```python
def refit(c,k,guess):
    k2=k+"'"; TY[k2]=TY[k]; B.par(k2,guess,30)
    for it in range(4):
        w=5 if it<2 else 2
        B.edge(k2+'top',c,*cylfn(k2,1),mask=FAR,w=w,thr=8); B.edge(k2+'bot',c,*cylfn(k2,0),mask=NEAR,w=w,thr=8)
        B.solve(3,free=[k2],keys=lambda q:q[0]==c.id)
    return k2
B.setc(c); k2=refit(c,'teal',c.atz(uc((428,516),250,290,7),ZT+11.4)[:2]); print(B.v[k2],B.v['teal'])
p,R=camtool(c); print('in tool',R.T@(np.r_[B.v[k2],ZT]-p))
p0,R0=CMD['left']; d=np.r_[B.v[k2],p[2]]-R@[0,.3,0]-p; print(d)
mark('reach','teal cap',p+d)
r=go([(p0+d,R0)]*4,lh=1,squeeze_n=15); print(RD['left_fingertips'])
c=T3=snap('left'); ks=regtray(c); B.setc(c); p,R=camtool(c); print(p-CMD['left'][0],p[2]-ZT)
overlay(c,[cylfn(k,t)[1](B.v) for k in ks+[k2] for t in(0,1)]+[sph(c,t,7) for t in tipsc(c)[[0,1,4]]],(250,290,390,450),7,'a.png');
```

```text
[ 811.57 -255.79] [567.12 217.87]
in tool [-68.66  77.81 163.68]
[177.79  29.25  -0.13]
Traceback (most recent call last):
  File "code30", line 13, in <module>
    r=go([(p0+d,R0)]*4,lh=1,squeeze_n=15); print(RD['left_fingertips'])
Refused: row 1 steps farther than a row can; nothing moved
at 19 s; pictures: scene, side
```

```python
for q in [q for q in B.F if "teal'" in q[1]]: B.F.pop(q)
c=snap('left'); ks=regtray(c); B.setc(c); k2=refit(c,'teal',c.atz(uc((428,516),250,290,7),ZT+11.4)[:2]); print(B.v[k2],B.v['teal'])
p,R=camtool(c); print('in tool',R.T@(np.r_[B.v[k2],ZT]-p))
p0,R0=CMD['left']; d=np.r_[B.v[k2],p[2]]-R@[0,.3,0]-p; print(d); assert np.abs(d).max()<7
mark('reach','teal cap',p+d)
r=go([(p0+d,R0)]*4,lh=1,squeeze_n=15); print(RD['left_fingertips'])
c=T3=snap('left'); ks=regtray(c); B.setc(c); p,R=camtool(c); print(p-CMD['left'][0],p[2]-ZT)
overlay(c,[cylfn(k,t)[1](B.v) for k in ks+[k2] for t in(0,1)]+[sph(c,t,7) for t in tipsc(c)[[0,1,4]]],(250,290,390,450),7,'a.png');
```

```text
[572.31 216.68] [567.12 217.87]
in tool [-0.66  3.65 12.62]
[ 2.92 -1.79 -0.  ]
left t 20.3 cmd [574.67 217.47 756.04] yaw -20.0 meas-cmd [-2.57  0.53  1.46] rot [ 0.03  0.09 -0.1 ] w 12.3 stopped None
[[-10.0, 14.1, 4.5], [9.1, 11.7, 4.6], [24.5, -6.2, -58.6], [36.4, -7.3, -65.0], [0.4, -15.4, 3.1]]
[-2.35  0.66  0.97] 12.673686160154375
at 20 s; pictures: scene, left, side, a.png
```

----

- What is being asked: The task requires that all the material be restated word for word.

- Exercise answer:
```python
def refit(c,k,guess):
    k2=k+"'"; TY[k2]=TY[k]; B.par(k2,guess,30)
    for it in range(4):
        w=5 if it<2 else 2
        B.edge(k2+'top',c,*cylfn(k2,1),mask=FAR,w=w,thr=8); B.edge(k2+'bot',c,*cylfn(k2,0),mask=NEAR,w=w,thr=8)
        B.solve(3,free=[k2],keys=lambda q:q[0]==c.id)
    return k2
B.setc(c); k2=refit(c,'teal',c.atz(uc((428,516),250,290,7),ZT+11.4)[:2]); print(B.v[k2],B.v['teal'])
p,R=camtool(c); print('in tool',R.T@(np.r_[B.v[k2],ZT]-p))
p0,R0=CMD['left']; d=np.r_[B.v[k2],p[2]]-R@[0,.3,0]-p; print(d)
mark('reach','teal cap',p+d)
r=go([(p0+d,R0)]*4,lh=1,squeeze_n=15); print(RD['left_fingertips'])
c=T3=snap('left'); ks=regtray(c); B.setc(c); p,R=camtool(c); print(p-CMD['left'][0],p[2]-ZT)
overlay(c,[cylfn(k,t)[1](B.v) for k in ks+[k2] for t in(0,1)]+[sph(c,t,7) for t in tipsc(c)[[0,1,4]]],(250,290,390,450),7,'a.png');
```

```text
[ 811.57 -255.79] [567.12 217.87]
in tool [-68.66  77.81 163.68]
[177.79  29.25  -0.13]
Traceback (most recent call last):
  File "code30", line 13, in <module>
    r=go([(p0+d,R0)]*4,lh=1,squeeze_n=15); print(RD['left_fingertips'])
Refused: row 1 steps farther than a row can; nothing moved
at 19 s; pictures: scene, side
```

```python
for q in [q for q in B.F if "teal'" in q[1]]: B.F.pop(q)
c=snap('left'); ks=regtray(c); B.setc(c); k2=refit(c,'teal',c.atz(uc((428,516),250,290,7),ZT+11.4)[:2]); print(B.v[k2],B.v['teal'])
p,R=camtool(c); print('in tool',R.T@(np.r_[B.v[k2],ZT]-p))
p0,R0=CMD['left']; d=np.r_[B.v[k2],p[2]]-R@[0,.3,0]-p; print(d); assert np.abs(d).max()<7
mark('reach','teal cap',p+d)
r=go([(p0+d,R0)]*4,lh=1,squeeze_n=15); print(RD['left_fingertips'])
c=T3=snap('left'); ks=regtray(c); B.setc(c); p,R=camtool(c); print(p-CMD['left'][0],p[2]-ZT)
overlay(c,[cylfn(k,t)[1](B.v) for k in ks+[k2] for t in(0,1)]+[sph(c,t,7) for t in tipsc(c)[[0,1,4]]],(250,290,390,450),7,'a.png');
```

```text
[572.31 216.68] [567.12 217.87]
in tool [-0.66  3.65 12.62]
[ 2.92 -1.79 -0.  ]
left t 20.3 cmd [574.67 217.47 756.04] yaw -20.0 meas-cmd [-2.57  0.53  1.46] rot [ 0.03  0.09 -0.1 ] w 12.3 stopped None
[[-10.0, 14.1, 4.5], [9.1, 11.7, 4.6], [24.5, -6.2, -58.6], [36.4, -7.3, -65.0], [0.4, -15.4, 3.1]]
[-2.35  0.66  0.97] 12.673686160154375
at 20 s; pictures: scene, left, side, a.png
```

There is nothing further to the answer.